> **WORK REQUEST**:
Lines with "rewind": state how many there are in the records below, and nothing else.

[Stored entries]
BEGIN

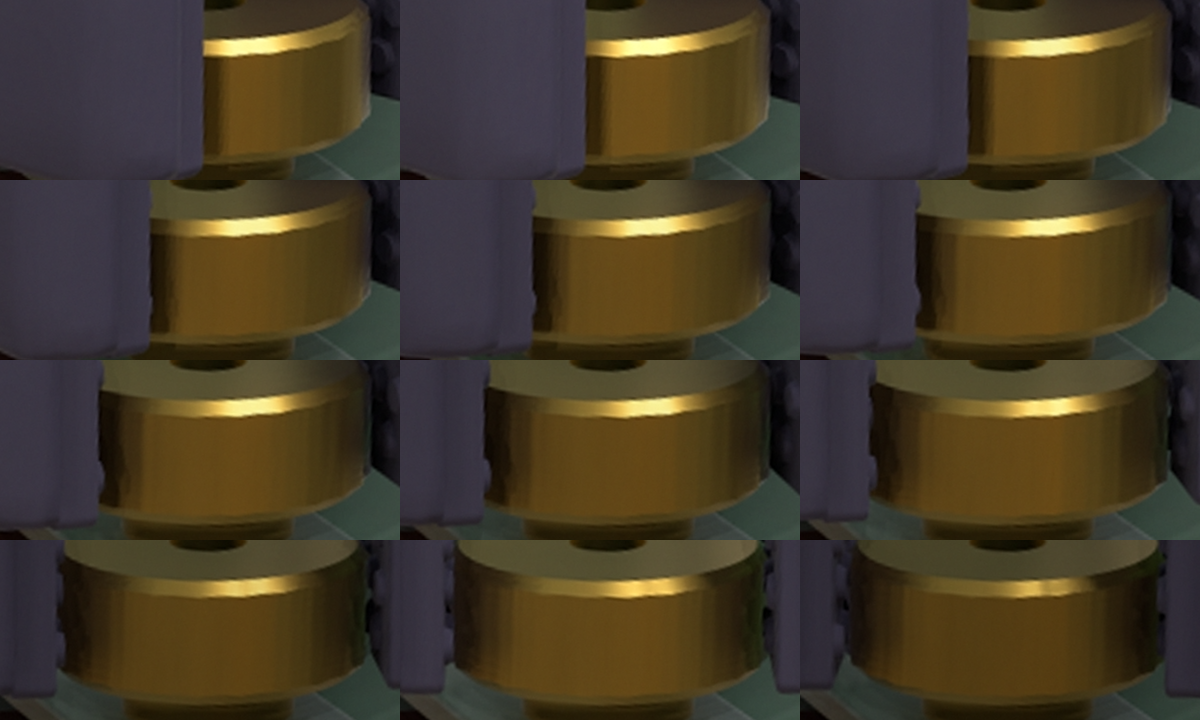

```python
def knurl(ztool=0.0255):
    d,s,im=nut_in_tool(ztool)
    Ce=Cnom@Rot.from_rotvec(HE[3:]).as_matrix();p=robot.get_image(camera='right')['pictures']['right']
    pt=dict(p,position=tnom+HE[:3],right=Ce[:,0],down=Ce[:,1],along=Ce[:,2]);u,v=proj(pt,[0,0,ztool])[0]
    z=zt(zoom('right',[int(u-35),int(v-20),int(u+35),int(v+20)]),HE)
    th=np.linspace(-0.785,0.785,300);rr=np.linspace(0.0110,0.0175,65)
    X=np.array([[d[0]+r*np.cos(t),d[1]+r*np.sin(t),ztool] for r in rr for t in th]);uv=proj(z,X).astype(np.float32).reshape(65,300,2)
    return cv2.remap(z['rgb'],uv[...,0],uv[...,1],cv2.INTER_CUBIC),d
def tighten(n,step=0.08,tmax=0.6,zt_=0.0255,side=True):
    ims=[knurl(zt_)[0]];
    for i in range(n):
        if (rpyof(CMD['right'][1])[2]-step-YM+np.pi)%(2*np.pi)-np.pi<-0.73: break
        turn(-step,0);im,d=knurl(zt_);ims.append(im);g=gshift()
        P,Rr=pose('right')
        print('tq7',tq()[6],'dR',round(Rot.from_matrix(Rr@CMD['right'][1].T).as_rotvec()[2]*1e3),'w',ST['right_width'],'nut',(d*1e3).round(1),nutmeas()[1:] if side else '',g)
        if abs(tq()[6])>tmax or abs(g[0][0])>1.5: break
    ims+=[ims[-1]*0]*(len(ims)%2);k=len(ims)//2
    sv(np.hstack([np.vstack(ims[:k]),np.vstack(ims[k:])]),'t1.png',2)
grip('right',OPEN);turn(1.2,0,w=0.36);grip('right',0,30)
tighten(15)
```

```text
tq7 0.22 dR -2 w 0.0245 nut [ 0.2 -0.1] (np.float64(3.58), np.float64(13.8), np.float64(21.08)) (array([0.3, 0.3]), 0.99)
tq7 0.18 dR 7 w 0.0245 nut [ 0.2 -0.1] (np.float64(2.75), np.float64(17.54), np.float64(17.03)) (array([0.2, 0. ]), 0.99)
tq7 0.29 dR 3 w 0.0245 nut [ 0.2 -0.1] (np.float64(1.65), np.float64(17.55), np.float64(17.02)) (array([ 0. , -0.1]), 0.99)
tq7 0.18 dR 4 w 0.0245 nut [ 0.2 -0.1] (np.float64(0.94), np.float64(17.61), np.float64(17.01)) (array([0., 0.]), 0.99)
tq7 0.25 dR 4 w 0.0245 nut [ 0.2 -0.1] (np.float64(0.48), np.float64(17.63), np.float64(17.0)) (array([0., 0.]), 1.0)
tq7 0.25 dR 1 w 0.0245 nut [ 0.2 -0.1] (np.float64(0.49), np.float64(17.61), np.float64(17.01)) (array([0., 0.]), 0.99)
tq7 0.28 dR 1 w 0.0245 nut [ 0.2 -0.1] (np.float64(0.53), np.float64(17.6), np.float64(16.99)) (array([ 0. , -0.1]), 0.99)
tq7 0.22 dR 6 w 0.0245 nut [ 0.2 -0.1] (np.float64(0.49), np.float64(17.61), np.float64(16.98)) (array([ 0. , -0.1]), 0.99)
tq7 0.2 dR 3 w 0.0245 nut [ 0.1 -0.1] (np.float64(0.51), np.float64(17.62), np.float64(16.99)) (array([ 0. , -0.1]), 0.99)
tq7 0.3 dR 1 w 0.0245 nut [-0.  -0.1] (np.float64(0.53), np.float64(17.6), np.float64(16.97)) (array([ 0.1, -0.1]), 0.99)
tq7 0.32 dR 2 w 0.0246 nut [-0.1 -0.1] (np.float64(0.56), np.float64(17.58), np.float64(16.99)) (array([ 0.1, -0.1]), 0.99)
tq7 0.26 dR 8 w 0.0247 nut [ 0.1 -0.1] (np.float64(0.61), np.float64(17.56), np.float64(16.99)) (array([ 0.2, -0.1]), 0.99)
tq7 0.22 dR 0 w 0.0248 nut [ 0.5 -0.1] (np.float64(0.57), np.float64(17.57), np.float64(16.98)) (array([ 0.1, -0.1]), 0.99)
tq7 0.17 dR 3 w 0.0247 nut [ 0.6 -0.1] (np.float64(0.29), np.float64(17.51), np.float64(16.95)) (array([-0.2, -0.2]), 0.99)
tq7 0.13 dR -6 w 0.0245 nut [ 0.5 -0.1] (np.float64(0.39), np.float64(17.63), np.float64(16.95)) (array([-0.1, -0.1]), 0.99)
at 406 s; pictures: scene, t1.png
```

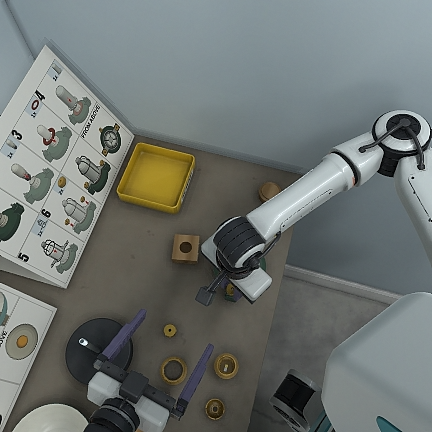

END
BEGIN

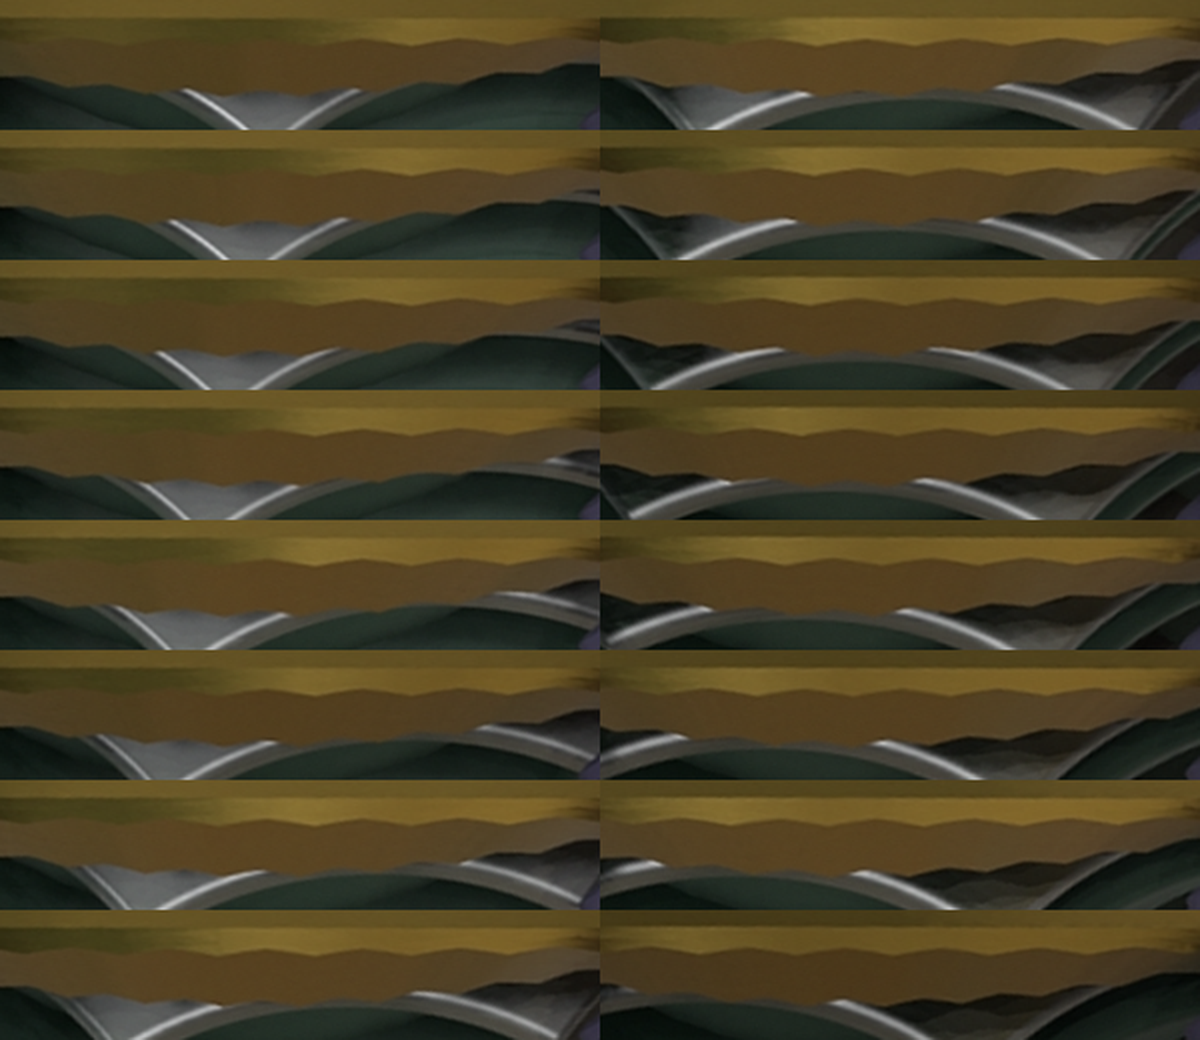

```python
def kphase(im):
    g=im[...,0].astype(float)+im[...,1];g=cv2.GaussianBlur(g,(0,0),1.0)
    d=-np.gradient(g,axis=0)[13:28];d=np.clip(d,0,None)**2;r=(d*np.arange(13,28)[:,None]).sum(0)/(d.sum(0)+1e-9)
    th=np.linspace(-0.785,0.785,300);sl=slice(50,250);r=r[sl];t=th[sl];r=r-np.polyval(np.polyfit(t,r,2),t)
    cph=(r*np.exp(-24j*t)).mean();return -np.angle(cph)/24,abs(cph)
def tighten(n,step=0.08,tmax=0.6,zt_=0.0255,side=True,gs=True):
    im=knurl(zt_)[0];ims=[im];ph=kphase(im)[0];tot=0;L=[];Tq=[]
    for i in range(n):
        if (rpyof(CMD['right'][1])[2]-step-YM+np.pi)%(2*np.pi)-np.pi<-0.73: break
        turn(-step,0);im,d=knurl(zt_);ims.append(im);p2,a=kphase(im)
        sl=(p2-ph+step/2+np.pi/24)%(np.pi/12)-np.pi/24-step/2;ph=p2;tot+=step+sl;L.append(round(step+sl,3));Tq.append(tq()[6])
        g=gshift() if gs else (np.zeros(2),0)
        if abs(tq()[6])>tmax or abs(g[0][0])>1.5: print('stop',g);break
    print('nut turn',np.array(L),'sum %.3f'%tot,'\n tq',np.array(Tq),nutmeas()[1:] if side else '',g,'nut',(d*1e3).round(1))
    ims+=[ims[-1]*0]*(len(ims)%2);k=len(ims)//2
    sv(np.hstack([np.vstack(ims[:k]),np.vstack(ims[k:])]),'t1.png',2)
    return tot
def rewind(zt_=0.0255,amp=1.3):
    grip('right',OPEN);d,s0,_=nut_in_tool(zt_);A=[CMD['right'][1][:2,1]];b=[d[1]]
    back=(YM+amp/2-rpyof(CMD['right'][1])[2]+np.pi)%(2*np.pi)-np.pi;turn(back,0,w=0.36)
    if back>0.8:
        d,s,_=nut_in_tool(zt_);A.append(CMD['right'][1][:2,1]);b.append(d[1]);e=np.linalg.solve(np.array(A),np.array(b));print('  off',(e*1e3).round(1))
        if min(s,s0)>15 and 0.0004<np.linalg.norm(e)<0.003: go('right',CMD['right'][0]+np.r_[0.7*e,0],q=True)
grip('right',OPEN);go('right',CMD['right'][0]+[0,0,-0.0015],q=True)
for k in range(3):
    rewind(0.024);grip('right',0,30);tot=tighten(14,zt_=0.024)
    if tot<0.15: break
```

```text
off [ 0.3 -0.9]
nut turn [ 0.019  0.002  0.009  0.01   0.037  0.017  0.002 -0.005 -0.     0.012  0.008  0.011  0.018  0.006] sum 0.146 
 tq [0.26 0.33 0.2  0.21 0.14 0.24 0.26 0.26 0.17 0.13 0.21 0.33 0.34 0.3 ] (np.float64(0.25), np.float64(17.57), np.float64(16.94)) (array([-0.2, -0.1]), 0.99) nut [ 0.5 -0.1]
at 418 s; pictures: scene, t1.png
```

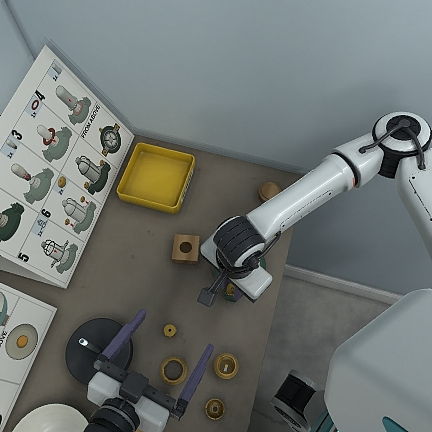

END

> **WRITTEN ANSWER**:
2